Rozpędzony Hadriel przeleciał poniżej i zanim zdążył zareagować, Kamael opuścił jeden z mieczy, rozłupując czaszkę wroga niczym spróchniały pień drzewa.
– Nie! – wrzasnął Kasjel i przypuścił atak, chcąc pomścić swojego poległego towarzysza.
– Widzę, że pachołki Werchiela stały się leniwe i nieudolne – zadrwił Kamael, wyciągając ostrze z czaszki martwego Hadriela i blokując nim wściekły atak anioła. Jednocześnie pchnął drugim mieczem, trafiając go prosto w pierś.
Kasjel zaskowyczał z bólu i runął w dół, rozpaczliwie machając skrzydłami. Upadł na podłogę, zaciskając obficie krwawiącą ranę.
Kamael wynurzył się z dymu tuż przed swoim pokonanym wrogiem.
– Co Werchiel wie o tym Nefilimie? – spytał. – Jeśli mi wiesz, pozwolę ci przeżyć. Kasjel podniósł się z trudem, opierając się o ścianę.
– Pozwolisz mi przeżyć? Czy słyszysz sam siebie, Ka-maelu? Myślałem, że opuściłeś nasze szeregi, bo miałeś już dość przemocy i zabijania. – Anioł przycisnął drżącą rękę do krwawiącej piersi. – Tymczasem widzę, że stałeś się tym, czego najbardziej nienawidziłeś. Kasjel syknął z bólu i schylił się po coś do ognia.
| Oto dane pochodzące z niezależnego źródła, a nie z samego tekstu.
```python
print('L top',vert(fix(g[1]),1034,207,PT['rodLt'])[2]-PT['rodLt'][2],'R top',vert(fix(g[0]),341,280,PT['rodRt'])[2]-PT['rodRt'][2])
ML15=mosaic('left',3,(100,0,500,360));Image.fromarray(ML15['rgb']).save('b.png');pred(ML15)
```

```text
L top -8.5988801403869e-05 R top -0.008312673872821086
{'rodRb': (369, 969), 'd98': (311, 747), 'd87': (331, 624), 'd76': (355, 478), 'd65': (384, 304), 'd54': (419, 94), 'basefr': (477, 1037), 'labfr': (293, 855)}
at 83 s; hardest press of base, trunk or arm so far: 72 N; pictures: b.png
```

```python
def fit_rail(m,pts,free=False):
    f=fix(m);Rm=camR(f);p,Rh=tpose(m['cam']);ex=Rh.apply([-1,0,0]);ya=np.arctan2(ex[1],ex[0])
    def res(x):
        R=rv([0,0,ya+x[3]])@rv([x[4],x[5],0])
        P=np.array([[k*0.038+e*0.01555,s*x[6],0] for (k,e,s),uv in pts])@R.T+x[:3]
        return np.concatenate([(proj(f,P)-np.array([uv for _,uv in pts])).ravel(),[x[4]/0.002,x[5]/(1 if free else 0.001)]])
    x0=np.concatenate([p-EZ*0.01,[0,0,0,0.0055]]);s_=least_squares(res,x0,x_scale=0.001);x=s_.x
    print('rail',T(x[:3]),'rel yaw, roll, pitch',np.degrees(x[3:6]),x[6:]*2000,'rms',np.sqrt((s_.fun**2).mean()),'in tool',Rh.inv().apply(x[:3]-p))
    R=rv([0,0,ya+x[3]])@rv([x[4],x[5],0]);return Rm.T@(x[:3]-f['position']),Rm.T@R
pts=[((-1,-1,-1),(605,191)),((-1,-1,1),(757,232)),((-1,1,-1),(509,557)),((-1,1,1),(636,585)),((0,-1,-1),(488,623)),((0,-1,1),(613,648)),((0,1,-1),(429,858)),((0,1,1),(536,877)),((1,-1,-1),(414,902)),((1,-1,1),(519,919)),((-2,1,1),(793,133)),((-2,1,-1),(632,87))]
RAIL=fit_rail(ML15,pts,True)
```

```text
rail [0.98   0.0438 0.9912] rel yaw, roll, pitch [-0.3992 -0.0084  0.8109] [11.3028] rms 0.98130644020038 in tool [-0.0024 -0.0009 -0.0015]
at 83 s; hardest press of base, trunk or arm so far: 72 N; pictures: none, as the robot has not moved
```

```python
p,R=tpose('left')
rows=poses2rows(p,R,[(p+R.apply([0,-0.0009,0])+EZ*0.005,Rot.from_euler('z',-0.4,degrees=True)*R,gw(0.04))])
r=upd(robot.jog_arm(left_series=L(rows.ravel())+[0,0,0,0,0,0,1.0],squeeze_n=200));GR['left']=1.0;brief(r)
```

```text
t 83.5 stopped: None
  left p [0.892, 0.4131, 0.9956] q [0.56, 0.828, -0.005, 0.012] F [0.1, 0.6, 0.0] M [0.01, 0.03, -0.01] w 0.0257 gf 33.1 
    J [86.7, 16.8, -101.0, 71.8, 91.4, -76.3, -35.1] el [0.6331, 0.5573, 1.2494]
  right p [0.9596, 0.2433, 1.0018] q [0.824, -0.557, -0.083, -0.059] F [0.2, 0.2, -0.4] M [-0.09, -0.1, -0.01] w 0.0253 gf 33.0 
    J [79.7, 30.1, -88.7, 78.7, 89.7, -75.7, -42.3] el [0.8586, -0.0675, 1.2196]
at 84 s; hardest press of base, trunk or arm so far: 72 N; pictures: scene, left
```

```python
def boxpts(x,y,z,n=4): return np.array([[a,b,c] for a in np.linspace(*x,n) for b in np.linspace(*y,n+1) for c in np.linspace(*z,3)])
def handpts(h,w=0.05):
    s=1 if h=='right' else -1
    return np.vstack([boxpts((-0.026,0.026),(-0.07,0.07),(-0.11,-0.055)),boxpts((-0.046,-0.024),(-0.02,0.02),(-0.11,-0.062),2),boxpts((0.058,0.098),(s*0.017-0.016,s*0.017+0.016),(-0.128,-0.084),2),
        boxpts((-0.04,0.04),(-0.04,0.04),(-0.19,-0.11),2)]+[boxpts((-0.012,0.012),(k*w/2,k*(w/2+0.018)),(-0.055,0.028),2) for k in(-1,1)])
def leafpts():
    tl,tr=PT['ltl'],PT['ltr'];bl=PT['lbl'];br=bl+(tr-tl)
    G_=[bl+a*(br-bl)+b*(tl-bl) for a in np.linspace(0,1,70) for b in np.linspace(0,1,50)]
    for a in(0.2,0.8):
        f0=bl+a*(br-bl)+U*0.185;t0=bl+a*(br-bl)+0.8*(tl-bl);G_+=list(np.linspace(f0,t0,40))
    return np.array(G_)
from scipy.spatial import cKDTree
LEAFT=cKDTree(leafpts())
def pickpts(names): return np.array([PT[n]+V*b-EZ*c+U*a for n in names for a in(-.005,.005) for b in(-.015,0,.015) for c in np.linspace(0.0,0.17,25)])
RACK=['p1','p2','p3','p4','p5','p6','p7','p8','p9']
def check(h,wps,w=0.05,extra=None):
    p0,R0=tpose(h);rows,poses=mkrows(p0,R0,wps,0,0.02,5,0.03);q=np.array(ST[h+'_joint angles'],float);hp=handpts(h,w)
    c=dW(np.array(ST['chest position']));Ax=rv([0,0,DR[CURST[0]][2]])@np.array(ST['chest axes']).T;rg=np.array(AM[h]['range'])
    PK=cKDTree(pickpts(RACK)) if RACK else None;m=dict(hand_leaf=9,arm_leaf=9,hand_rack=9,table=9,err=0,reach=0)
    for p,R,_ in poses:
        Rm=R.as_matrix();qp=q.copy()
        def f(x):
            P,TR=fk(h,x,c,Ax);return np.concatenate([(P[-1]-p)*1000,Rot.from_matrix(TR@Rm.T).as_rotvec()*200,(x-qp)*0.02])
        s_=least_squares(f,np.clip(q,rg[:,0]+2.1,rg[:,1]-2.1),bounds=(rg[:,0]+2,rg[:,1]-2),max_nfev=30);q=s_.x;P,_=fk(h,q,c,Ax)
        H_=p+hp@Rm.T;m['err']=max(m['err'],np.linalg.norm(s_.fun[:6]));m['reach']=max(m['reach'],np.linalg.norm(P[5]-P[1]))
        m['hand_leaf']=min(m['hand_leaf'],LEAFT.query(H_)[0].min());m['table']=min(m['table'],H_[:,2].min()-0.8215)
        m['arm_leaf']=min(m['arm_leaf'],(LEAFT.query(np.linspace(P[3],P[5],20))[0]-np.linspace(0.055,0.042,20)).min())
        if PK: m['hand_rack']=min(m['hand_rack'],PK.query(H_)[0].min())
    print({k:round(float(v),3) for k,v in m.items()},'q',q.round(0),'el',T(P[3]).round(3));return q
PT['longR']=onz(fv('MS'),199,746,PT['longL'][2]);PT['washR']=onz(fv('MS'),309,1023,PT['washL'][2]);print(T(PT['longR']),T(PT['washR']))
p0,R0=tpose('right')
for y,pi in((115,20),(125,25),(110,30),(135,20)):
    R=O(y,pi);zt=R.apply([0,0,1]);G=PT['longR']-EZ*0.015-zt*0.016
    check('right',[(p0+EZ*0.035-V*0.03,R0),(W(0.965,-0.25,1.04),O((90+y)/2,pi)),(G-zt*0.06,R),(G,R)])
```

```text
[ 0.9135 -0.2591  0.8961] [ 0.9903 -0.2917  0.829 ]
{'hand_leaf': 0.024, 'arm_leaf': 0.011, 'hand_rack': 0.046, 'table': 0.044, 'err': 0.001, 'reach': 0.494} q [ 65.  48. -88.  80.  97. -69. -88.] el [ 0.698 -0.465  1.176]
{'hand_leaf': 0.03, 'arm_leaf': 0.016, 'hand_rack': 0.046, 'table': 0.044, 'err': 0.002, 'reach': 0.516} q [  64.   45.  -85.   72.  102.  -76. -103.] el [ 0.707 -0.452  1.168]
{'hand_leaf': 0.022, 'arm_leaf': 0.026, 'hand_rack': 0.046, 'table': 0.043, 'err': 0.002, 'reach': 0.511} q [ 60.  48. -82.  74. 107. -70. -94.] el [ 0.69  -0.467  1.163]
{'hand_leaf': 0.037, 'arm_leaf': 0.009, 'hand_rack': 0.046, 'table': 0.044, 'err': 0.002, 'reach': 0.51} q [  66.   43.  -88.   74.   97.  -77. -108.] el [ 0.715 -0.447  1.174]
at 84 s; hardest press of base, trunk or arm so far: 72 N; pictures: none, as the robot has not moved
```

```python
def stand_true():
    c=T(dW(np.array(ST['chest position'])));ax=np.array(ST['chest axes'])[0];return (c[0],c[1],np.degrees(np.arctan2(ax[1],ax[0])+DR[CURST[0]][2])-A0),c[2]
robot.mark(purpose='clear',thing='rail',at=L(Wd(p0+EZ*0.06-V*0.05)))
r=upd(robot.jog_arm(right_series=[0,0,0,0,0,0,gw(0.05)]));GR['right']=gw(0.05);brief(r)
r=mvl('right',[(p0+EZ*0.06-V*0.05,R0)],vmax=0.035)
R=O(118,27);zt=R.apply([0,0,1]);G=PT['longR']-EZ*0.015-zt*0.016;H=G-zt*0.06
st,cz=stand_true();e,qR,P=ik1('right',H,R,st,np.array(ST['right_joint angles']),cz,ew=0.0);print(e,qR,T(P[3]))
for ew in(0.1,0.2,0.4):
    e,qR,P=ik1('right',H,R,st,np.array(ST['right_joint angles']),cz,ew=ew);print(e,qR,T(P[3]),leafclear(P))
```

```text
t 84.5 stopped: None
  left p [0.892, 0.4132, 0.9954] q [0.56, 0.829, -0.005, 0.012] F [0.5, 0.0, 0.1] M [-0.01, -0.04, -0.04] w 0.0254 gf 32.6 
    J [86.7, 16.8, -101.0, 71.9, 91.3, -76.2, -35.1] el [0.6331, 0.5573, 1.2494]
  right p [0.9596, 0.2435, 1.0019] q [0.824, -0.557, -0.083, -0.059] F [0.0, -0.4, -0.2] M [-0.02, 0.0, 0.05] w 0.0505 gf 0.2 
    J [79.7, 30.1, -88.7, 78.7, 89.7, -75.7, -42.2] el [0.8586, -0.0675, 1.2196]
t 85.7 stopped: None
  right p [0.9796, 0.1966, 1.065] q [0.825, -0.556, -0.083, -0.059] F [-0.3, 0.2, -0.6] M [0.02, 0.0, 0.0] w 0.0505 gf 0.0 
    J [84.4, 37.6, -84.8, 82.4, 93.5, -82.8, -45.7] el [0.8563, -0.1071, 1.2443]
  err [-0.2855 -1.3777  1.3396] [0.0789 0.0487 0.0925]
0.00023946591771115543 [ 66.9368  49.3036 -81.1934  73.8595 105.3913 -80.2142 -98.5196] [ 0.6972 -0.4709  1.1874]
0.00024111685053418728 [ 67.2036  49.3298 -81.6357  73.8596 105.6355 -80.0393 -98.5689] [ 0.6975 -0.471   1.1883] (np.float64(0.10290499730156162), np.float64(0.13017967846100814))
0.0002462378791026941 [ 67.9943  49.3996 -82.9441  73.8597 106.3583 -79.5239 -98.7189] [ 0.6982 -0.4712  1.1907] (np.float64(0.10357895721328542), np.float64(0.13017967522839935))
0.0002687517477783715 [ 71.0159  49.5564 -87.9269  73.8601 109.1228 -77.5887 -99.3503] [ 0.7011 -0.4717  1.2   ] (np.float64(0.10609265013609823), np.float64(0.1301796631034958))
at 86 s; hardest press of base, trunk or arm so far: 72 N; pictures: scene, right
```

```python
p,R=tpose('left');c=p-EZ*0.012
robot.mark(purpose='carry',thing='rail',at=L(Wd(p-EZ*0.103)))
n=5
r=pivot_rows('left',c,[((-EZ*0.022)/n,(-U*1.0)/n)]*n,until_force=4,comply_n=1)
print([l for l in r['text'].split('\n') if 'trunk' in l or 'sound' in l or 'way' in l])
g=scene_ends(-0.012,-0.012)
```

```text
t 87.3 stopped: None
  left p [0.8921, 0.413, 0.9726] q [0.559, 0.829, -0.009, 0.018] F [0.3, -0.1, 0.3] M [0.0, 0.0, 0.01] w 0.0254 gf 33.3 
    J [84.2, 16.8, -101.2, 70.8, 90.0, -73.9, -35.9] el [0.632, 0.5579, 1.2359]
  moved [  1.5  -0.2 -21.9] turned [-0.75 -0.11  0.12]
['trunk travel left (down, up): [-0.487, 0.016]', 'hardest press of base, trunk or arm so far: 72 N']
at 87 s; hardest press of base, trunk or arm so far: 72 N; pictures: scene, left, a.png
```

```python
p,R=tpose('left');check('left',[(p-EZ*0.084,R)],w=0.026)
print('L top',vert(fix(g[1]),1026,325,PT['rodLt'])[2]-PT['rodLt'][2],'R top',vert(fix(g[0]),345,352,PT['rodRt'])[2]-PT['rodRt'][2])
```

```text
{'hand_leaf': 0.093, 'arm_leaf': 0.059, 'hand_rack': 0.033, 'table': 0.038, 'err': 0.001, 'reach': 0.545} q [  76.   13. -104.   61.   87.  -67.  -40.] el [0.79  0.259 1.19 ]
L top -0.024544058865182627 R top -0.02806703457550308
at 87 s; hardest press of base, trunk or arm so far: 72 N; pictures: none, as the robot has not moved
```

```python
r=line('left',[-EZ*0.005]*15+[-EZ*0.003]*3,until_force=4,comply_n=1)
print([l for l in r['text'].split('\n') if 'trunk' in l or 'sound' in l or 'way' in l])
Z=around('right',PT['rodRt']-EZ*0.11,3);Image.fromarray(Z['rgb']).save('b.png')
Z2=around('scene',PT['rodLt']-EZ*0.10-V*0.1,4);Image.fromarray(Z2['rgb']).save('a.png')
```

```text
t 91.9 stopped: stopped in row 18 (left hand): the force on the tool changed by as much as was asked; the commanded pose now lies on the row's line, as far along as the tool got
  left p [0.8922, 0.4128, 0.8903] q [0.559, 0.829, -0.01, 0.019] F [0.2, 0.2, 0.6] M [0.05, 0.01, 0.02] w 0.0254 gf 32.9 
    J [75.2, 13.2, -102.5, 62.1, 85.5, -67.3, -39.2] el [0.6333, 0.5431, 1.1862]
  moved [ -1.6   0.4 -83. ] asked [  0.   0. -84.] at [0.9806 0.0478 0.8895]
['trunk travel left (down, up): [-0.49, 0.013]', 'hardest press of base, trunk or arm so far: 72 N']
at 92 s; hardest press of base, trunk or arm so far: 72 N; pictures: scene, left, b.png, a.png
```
Wyciągnął stamtąd poczerniałą, nadal płonącą czaszkę psychiatry i cisnął nią w Kamaela.
Kamael uniknął nadlatującego pocisku, rozcinając go mieczem na pół. Wykorzystując ten moment, Kasjel rozłożył skrzydła i rzucił się w kierunku płonących kotar i okna, które zasłaniały. Pokonał palący się mate-riał, a potem wyskoczył przez okno, które eksplodowało przeraźliwym hukiem.
Ogień natychmiast buchnął w górę ze zdwojoną siłą, zaspokoiwszy swój głód nagłym podmuchem tlenu. Tożsamość Nefilima była ważniejsza niż pogoń za rannym aniołem. Kamael rzucił się do biurka. Papiery zalegające na jego blacie zaczęły się już zwijać i tlić. Kamael pobieżnie przejrzał dokumenty, szukając czegokolwiek, co naprowadziłoby go na ślad chłopca.
Wreszcie, w poczerniałej od ognia teczce znalazł to czego szukał. Pojedyncze zdanie zapisane na kartce wyrwanej z notesu i przyczepione spinaczem do teczki. „Pacjent twierdzi, że rozumie obce języki".
Kamael zabrał ze sobą teczkę. Nad głową usłyszał jęk i usunął się na bok w ostatniej chwili, tuż przed tym, jak znaczna część sufitu zwaliła się na podłogę w fontannie płonących iskier. W oddali słychać było sygnały nadjeżdżających wozów strażackich. Kamael miał już to, czego potrzebował, i mógł pospiesznie oddalić się z miejsca, w którym rozegrały się te dramatyczne wydarzenia.
Czas był na wagę złota. Gdy tylko Werchiel dowie się o jego zaangażowaniu, rozpęta się prawdziwe piekło.